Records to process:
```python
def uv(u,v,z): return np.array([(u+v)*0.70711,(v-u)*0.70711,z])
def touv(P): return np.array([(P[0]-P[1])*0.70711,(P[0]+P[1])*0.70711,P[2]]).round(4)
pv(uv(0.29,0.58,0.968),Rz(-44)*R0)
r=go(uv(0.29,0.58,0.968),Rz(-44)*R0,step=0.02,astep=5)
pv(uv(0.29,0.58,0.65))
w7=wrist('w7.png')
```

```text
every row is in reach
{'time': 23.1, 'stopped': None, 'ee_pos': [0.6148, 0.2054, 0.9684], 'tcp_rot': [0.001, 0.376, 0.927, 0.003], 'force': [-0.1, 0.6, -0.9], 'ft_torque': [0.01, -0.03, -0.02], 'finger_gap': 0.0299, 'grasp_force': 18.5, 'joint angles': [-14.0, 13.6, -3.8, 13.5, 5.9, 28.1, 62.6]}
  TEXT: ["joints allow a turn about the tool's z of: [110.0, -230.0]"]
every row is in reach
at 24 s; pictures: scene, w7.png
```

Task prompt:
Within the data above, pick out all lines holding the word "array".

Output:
def uv(u,v,z): return np.array([(u+v)*0.70711,(v-u)*0.70711,z])
def touv(P): return np.array([(P[0]-P[1])*0.70711,(P[0]+P[1])*0.70711,P[2]]).round(4)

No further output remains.